Ethno-local identity – Part 2

In my first part of analysing ethno-local identity, I argued that historical isolation on the plantations, the nationalisation of culture based on all of us are one, and the dictatorial policies of the then PNC have led to the creation and persistence of Indian ethno-local identity in Guyana.
I will add that the policies of the PPP have also led to ethno-local identity. The PPP has done very little with regards to moving Indians from their insular rural domain into the public and private sector.
In this column, I will examine the positives and negatives of ethno-local identity. To many rural Indians, an ethno-Indian local identity is based on an elastic form of Hinduism which they consider to be sacred and pure. This identity does not only maintain certain aspects of custom and culture, Holi and Diwali, for example, but also provide strong personal and communal support to deal with human social ills like alcoholism, suicide, domestic aggression and abuse, particularly since these communities are generally without sound supporting networks and plagued by poverty and other forms of dissonance.
Rural Indian communities have developed impressive survival mechanisms by themselves for themselves. Instead of going to a modern medical doctor, for example, for certain illnesses, they choose the nontraditional medical practice of the “massage man” in their community to treat nara, belly pain.
The flipside of the above positives, however, is that ethno-local identity also reflects a sense of parochialism and insularity, which has given rise to internal and external problems. Internally, traditional roles within the family and community are questioned. Sons challenge the authority of fathers while daughters-in-law question their subservient roles in the family.
Subsequently, effective social integration from the inside is not always well as family, community, society are torn apart by the struggle for power and equality. It is not uncommon to see family members not speaking to each other for long periods, and in some cases, a lifetime, because of an argument.

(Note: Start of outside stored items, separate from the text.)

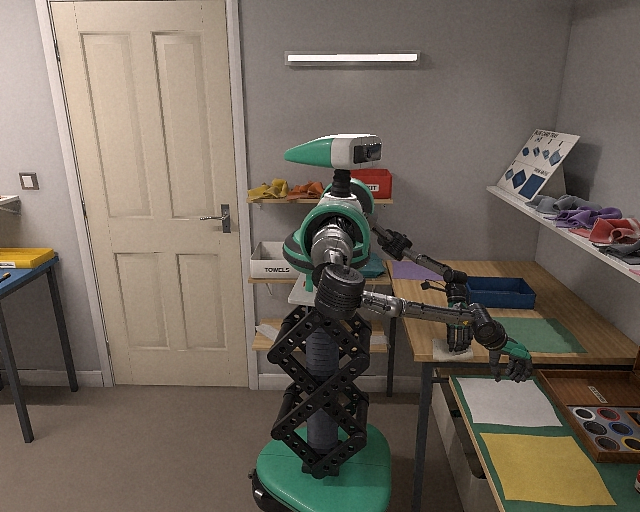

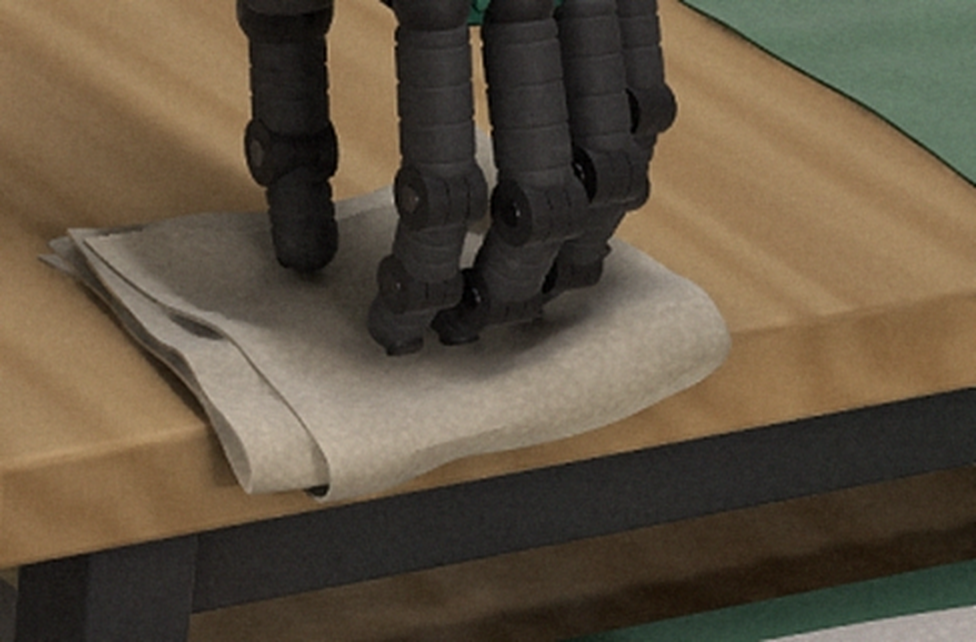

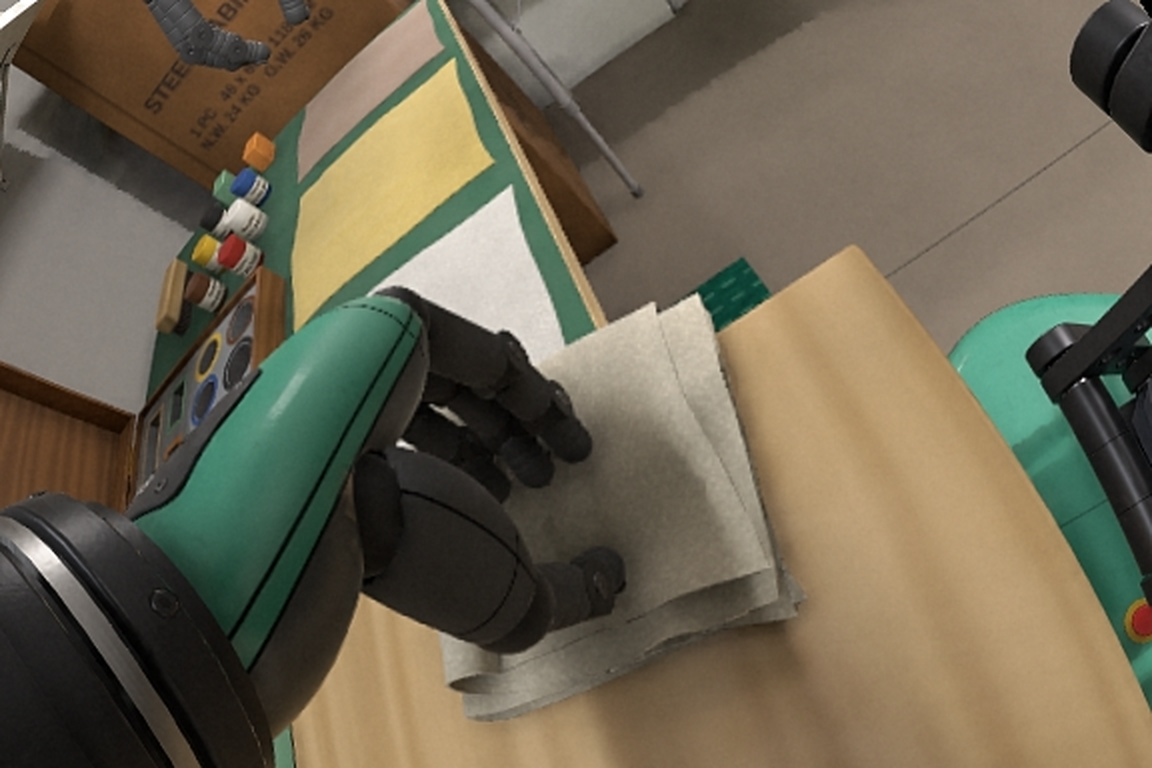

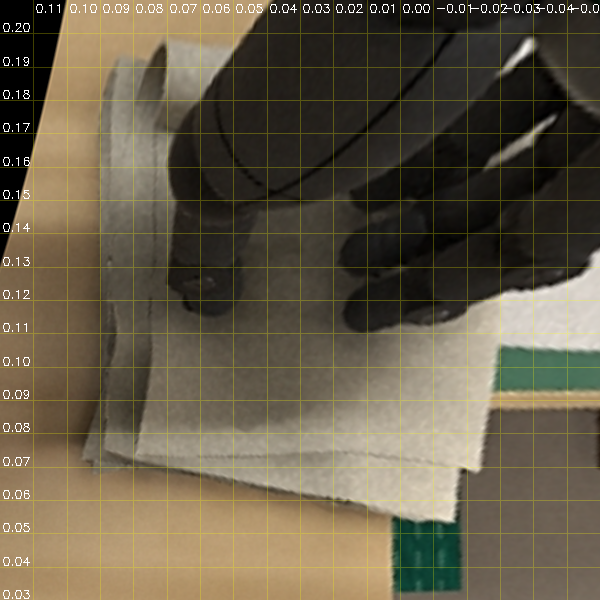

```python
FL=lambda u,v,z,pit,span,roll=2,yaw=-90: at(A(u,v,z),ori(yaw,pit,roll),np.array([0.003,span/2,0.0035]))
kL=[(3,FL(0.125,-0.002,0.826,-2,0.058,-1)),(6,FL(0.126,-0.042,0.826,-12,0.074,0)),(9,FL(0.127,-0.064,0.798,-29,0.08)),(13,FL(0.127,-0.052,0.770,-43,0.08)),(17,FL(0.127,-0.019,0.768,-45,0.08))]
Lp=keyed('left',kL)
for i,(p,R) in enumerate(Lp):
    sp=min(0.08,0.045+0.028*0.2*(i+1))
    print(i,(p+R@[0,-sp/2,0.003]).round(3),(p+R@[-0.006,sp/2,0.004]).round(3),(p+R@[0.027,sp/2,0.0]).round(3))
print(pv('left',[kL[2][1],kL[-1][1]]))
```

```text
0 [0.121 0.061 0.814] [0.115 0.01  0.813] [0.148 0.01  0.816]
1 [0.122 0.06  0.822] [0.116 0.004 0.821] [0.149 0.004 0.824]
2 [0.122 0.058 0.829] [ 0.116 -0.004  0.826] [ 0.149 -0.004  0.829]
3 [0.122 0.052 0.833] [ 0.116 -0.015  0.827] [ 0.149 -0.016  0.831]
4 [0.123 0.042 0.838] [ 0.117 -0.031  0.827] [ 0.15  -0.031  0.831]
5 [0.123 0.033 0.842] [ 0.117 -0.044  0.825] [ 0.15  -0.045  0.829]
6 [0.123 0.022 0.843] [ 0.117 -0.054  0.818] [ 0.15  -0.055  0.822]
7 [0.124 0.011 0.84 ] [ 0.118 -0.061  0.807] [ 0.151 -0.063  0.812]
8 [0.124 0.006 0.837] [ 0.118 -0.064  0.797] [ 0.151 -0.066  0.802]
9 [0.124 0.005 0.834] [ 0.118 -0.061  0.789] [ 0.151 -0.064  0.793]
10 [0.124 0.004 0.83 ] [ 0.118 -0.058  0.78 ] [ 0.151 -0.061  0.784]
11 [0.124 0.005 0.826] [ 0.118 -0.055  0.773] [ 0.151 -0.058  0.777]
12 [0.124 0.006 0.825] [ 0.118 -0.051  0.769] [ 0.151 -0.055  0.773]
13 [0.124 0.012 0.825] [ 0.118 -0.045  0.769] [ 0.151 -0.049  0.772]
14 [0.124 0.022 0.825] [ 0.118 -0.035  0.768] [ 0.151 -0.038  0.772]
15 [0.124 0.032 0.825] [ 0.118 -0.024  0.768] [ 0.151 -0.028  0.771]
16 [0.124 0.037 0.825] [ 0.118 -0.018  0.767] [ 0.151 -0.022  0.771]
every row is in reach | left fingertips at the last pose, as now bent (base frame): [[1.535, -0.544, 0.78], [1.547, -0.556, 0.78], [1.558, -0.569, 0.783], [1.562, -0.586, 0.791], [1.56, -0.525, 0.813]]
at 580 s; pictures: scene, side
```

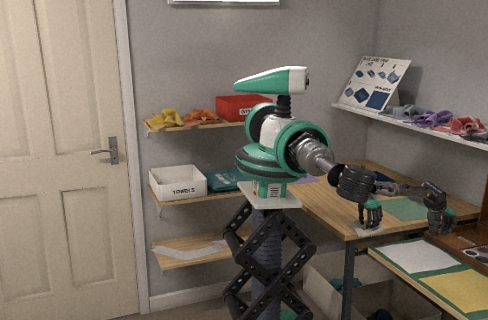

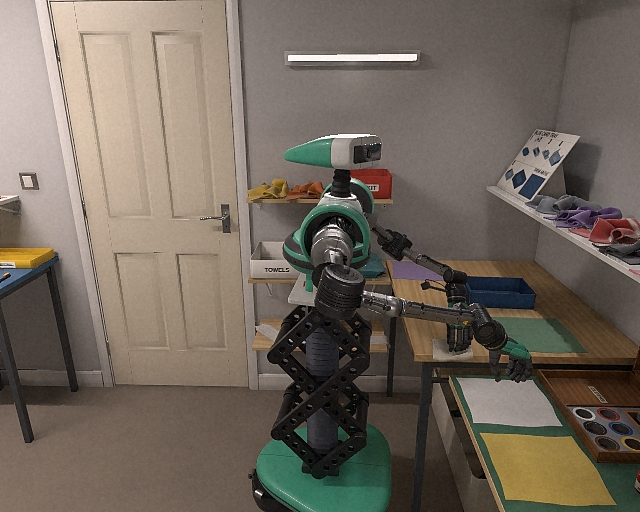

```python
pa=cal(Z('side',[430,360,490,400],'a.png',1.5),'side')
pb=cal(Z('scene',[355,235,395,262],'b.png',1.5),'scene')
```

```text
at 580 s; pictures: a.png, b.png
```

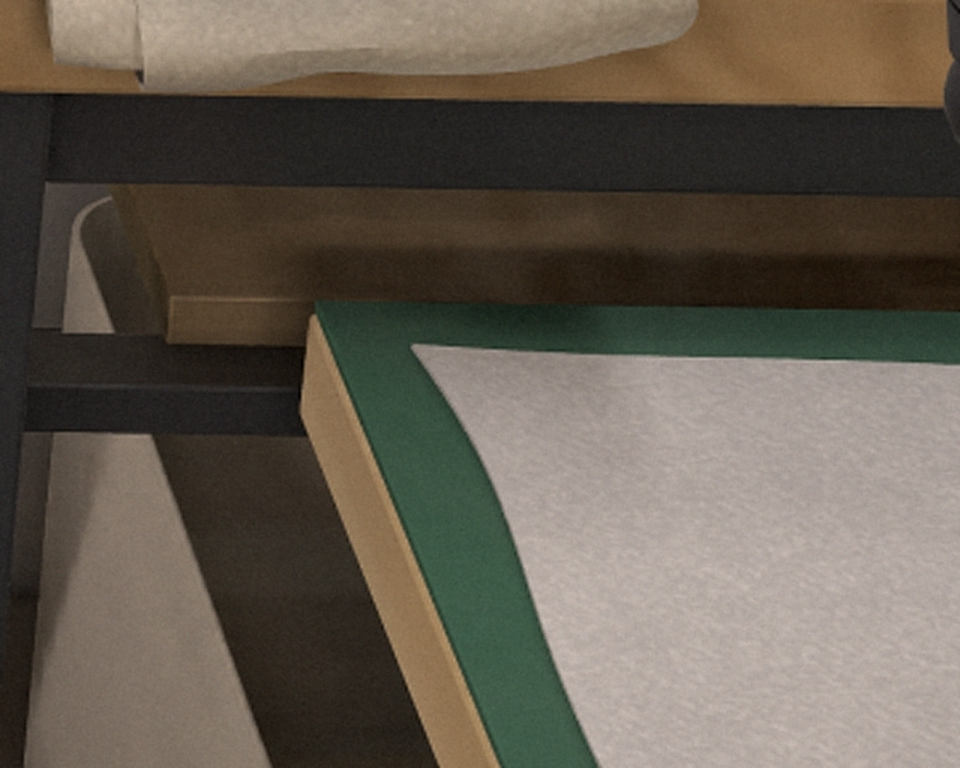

Indians themselves are separated and even torn apart by their different identifications. Some urban Indians simply despise ethno-local Indian identity and see it as backward and barnacled to old customs that are inconsistent with the more influential Creole identity.
To illustrate, consider the following, which might be difficult for some to digest. After the post-2015 general election in Guyana in which the predominant Indian PPP lost to the APNU/AFC coalition, local Indians who retained their loyalty to the PPP were referred to as: “dem coolie stupid,” “dem coolie na want change,” “dem coolie think dem a live in India.” What these remarks highlight is an internal ethnic identity difference within Indians in Guyana.
While urban Indians have identified mainly with the national identity of their country, rural Indians with local identity see such aspirations as straying from one’s roots. Rural Indians see themselves as proud icons of Indian cultural resilience in a foreign land, particularly with regard to rejecting Westernisation and Creolisation.
To be sure, however, some urban Indians as well as rural Indians embrace a hybrid identity that combines elements of both identities. It is not surprising to find an urban Hindu magistrate upholding Western law in courts or a rural Indian exposing his children to Western mannerisms and education.
Externally, Indian local identity is perceived by the Creole society as unsupportive of the national culture or national consciousness, which is based on nationality rather than ethnicity. As a result, ethno-local identity can be marginalised from the national consciousness but at the local level share an interlocking interdependence with communities different from the Indians’ own. For instance, local Indians tend to seek out Westernised Indians as well as Africans for help in matters relating to Western institutions such school and court proceedings. In some ways, and even though, local Indian identity is insular, it is not always isolated.
By and large, identity by its very nature is consensual, conflictual, and relational. If ethno-local Indians do not have any meaningful relationship with other ethnic groups, it is implicitly relational since there is no relation.
Philosophy aside, what is more at stake is what will become of ethno-local identity in the future. Predicting the future is always a risky endeavour but we can say if inequities in the global system as well as political, economic, and social instabilities and tensions within the nation-state of Guyana continue, which arguably will, then ethno-local identity may disappear altogether like other localised culture in the global south.
Equally worrying is that unlike ethno-national identity, ethno-local identity has never been at the forefront of plans, policies and programmes of the nation-state of Guyana.